“Bir şeyi iyi tespit etmemiz lazım. Acaba dünya medyası niçin bizim ülkemizde bu denli ilgilenirken kendi ülkeleriyle ilgilenmiyorlar? Milli iradeye niye saygı duymuyorlar? Milli irade yüzde 52 ile Cumhurbaşkanı seçtiği halde, seçtiği günden bugüne hâlâ saygı duyamadılar. Şu anda da yaklaşık yüze 50 ile Türkiye'de bir parti iktidar oldu. Dolayısıyla buna da tüm dünyanın saygı duyması gerekir. Dünyada böyle bir olgunluğu ben görmedim. Manidar olan budur.
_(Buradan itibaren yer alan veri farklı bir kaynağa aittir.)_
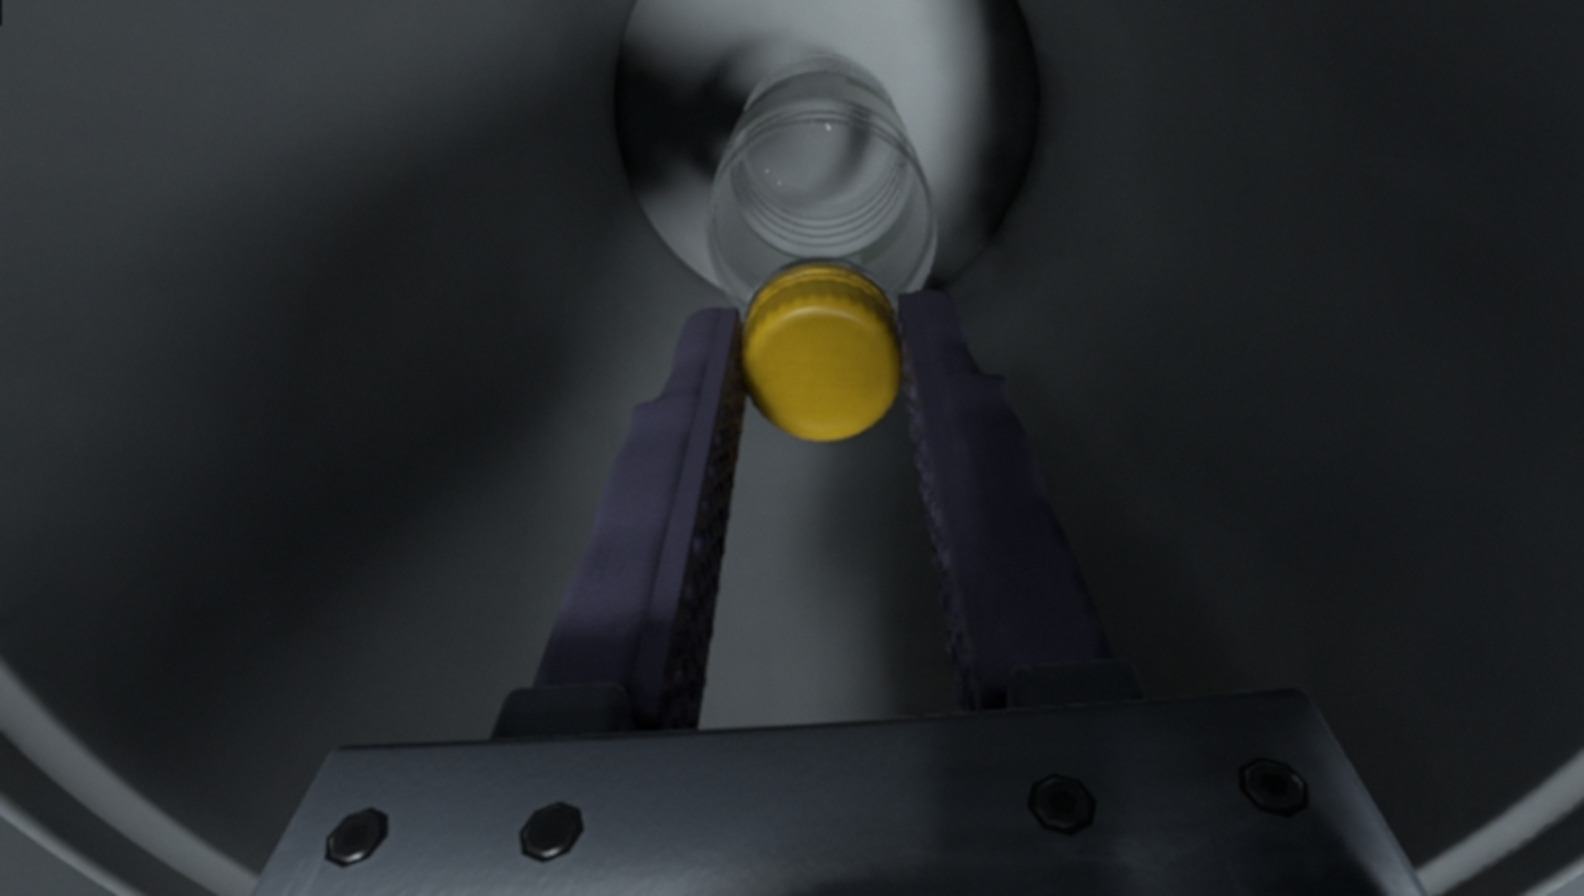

Onlara bu soruyu sormak lazım."
Cumhurbaşkanı Erdoğan'ın bu sözleri; medeni, meşru, muhalif partiler ve “tüm medya" tarafından kabul edilen seçim sonrasında-sindirme ayrı bir işlemdir-"dışarıdan duyulanlara" bir reaksiyondur.
Kuşkusuz, dışarıdaki reddediş ve kabul edemeyiş halinin küresel arenaya sürülen bölümü yabancı basında kendini gösteriyor.. Ve bu sözde “haber metinleri", yerli tohumlarla beslenmiş “küresel medya mahfillerinin özel dilini" de içinde saklıyor...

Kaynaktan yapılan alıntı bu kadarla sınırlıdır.